IIliotibial Band Syndrome – ITBS

It is one of the most common injuries that runners suffer and is often the root cause behind the dreaded  & infamous ‘Runners Knee’. The iliotibial band is a ligament that runs the length of the leg from hip to shin & attaches to the knee, It is generally here that pain is felt as the ITB becomes aggravated, tight & inflamed.  It can be recognised by pain on the outside of the knee which gets worse during running, particularly if going downhill, the good news is that you’re unlikely to do long term damage by continuing to run – but it is just as unlikely to ease and the severity of pain and speed of onset will increase.

Here are my top ten tips for preventing iliotibial band syndrome:

  1. Most importantly, always decrease your mileage or take a few days off if you feel pain on the outside of your knee.
  2. Strength & Conditioning
  3. Walk before you start your runs.
  4. Make sure your shoes aren’t worn along the outside of the sole. If they are, replace them.
  5. Avoid running on a cambered surface continuously
  6. Try running on softer or mixed surfaces like grass & sand.
  7. If you change on a track change directions.
  8. See a podiatrist to check if you need orthotics.
  9. Lower drop shoes may help with a more natural running form
  10. Concentrate on form

So it’s too late & you didn’t find my tips for preventing ITBS, what to do know? Simple – read my top ten tips for treating Iliotibial Band Syndrome (ITBS)

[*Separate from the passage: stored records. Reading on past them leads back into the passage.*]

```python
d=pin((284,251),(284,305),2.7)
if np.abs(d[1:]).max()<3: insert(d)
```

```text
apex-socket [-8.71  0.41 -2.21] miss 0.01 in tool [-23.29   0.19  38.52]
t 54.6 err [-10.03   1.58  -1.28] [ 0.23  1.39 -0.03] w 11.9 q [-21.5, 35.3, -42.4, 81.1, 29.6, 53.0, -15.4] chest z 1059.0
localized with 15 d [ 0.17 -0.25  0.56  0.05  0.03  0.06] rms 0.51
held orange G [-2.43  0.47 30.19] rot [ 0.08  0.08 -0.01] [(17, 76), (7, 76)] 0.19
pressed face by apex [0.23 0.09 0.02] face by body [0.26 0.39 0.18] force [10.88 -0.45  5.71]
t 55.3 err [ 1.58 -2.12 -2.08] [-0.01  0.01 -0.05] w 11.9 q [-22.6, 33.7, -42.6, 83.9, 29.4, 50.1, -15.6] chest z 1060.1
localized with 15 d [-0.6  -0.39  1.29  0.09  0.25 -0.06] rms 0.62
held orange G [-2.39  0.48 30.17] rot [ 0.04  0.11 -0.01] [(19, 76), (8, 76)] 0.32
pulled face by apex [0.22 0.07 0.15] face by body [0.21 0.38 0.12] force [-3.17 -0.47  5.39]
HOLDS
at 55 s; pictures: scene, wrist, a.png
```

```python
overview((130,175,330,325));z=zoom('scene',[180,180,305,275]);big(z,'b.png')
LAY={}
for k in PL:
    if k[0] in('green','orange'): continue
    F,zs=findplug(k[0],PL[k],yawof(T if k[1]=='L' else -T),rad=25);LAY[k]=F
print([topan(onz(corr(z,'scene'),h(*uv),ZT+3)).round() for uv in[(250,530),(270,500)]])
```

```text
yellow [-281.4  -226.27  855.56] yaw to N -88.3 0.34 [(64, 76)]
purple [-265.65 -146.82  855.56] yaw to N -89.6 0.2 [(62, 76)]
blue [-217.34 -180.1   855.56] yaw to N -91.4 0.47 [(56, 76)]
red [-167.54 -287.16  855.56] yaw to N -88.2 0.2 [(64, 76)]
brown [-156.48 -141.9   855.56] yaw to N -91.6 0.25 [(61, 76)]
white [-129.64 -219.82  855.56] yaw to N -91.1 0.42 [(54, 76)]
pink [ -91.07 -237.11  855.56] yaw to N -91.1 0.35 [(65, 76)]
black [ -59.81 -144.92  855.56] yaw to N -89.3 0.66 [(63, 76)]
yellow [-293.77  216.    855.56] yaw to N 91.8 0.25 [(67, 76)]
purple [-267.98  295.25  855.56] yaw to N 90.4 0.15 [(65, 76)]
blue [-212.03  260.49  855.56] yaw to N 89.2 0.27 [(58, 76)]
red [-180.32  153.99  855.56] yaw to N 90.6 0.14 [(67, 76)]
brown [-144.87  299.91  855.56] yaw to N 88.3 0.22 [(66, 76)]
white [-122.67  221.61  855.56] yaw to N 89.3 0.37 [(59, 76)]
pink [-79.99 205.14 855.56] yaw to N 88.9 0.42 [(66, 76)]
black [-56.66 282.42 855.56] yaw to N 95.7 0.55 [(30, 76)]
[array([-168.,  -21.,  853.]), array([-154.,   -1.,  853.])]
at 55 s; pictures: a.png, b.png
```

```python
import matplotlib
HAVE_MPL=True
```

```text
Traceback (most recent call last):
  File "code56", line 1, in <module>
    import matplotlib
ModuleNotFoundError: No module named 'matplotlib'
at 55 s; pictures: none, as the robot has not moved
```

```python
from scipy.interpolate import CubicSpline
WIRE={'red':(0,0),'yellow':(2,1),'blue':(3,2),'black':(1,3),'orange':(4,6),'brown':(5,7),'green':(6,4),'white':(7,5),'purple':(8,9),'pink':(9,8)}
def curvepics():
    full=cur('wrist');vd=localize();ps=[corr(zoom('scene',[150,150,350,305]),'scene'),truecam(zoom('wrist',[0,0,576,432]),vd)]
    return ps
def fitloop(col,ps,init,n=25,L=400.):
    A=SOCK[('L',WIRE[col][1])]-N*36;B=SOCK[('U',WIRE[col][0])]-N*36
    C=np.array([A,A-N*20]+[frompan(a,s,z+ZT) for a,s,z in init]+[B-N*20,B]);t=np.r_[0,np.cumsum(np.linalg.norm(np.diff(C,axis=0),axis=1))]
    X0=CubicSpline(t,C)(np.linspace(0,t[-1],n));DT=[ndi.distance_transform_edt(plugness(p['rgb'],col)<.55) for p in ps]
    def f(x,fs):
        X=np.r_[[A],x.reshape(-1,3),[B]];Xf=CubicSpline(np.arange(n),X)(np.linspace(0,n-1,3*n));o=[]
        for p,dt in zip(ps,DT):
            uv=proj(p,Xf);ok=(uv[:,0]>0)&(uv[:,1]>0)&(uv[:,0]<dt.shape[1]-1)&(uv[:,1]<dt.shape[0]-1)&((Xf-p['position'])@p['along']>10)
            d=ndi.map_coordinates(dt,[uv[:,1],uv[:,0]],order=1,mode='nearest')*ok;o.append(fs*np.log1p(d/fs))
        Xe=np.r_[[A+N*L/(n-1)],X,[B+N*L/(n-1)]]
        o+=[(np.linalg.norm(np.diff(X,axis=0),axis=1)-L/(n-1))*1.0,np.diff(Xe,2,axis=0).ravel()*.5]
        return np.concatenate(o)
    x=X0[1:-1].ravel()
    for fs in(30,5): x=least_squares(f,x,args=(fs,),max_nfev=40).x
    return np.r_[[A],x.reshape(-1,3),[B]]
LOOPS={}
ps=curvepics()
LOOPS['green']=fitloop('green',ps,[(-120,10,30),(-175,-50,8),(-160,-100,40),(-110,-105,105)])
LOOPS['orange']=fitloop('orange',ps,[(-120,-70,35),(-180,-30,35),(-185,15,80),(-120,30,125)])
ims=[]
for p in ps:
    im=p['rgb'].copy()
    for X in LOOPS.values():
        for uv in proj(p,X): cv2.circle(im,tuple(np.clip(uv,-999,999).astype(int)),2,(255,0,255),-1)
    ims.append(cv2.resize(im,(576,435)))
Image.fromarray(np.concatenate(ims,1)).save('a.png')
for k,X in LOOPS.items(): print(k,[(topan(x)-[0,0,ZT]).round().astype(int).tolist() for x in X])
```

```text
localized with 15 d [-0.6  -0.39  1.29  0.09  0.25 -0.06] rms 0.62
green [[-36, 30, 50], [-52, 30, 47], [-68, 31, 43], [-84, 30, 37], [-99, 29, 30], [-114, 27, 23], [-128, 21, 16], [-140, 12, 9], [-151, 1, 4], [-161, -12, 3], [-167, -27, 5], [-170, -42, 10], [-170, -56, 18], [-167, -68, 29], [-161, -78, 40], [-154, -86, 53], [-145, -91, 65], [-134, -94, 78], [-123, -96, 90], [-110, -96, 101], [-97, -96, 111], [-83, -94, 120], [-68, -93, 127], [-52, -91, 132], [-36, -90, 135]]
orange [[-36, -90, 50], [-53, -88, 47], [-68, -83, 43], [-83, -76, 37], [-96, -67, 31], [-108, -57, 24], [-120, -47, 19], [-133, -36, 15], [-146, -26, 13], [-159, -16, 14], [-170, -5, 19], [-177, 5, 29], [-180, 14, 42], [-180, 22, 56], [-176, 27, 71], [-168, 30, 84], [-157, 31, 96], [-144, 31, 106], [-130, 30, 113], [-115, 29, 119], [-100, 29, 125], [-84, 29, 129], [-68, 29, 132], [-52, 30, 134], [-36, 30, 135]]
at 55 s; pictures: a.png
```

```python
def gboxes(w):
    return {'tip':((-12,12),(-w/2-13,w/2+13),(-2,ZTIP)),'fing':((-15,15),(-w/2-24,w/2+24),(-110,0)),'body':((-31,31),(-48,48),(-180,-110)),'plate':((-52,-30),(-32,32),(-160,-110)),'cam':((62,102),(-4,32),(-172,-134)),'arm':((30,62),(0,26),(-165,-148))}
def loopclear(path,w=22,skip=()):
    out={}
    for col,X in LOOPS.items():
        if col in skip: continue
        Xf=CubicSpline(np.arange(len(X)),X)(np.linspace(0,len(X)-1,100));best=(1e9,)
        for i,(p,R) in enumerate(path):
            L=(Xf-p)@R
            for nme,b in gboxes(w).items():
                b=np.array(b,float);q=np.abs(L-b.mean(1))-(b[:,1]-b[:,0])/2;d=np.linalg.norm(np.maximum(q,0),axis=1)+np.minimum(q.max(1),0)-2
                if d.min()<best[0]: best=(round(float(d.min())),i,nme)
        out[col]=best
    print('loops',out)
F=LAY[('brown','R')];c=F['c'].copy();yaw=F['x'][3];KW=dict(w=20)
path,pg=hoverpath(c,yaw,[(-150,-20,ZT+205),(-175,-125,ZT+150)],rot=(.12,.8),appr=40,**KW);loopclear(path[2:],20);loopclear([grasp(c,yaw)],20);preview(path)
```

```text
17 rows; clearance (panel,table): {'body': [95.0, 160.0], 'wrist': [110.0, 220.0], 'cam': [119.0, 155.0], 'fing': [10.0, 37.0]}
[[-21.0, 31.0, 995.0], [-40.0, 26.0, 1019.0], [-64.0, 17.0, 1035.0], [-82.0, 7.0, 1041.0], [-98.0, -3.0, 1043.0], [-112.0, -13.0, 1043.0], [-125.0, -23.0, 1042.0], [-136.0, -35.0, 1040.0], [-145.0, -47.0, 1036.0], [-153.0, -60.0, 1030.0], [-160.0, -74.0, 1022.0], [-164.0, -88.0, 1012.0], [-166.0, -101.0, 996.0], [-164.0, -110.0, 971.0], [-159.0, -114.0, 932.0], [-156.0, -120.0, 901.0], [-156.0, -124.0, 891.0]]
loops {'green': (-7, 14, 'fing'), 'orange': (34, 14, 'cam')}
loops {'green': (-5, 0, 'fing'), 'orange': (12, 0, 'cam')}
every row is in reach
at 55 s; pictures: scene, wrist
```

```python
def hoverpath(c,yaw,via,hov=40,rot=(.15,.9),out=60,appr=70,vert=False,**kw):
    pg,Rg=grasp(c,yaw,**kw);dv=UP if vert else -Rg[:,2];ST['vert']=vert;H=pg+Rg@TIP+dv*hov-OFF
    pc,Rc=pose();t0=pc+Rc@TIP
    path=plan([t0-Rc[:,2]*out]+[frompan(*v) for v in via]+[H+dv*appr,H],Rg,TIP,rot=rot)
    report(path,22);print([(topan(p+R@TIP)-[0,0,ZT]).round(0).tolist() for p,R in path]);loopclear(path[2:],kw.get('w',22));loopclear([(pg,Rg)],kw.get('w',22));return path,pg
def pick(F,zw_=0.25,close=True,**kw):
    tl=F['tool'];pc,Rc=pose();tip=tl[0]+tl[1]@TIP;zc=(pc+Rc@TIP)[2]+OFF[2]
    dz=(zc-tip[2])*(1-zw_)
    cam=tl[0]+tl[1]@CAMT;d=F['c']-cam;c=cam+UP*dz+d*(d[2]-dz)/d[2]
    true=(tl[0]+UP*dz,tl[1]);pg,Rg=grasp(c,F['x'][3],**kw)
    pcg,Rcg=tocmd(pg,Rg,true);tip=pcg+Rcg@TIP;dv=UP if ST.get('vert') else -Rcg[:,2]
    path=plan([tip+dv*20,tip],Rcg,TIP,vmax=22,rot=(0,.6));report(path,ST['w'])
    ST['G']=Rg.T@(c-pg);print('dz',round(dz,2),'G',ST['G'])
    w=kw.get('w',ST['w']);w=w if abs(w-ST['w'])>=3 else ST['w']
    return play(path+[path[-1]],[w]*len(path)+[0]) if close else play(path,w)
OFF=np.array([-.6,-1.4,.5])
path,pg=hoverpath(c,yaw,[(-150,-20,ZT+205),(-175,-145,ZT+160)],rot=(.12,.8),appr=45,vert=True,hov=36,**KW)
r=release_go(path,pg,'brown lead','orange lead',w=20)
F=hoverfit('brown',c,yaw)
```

  1. Rest – the first & most important step if you’re suffering from ITBS. If you continue to run it will aggravate the injury & you may end up with a chronic case.
  2. Ice – a tried & tested technique to reduce the inflammation & ease pain. A recommended course is apply ice for 10 mins every hour until pain has eased.
  3. Anti- Inflammatory Medication – Ibuprofen or Aspirin will help in reducing the inflammation as will prescription drugs such as Naproxen.ITBS Stretch ITBS Stretch
  4. Stretching – regular stretching will help as part of a conservative treatment programme. A couple of good ones to ease ITBS are to lie on your back, bring the injured knee up to your shoulder then push it over the opposite shoulder with hand or elbow. Another effective stretch is to stand upright & cross the injured leg behind the good leg. Then reach past the good knee towards the foot of the injured leg, you don’t have to reach the foot for this to work.
  5. Foam roller – This WILL hurt when done properly, but it is a great way to release the iliotibial band. I always think it feels like an elastic band snapping in your leg when your rolling it! As always with foam rolling take care to ensure you don’t cause other damage.
  6. Strength & Conditioning – Avoid exercises that will aggravate the ITBS and focus on glutes & hip flexor’s as weakness or imbalance in these area’s is most commonly the cause of the inflammation. A great source of exercises is the Sports Injury Clinic.
  7. Surgery – A final course of action if nothing else has worked!
  8. Physiotherapy – massaging will help release tightness of muscles that may be causing the imbalance that is causing the inflammation, a good physio will identify the cause & give you exercises to improve strength & flexibility avoiding further problems
  9. Ultrasound &/or Electrical Stimulation – a disputed form of treatment that is used by PT’s but has not got the supporting research to prove that it is truly effective – like ice baths or compression clothing. Home ultrasound kits are available but care should be taken as you can burn yourself which probably won’t help ITBS recovery.
  10. Cortisone – Not recommended unless none of the other treatments have helped as although this powerful anti inflammatory has been proven to significantly reduce pain it may also cause other side effects such as thinning of the cartilage or weakening of the ligaments.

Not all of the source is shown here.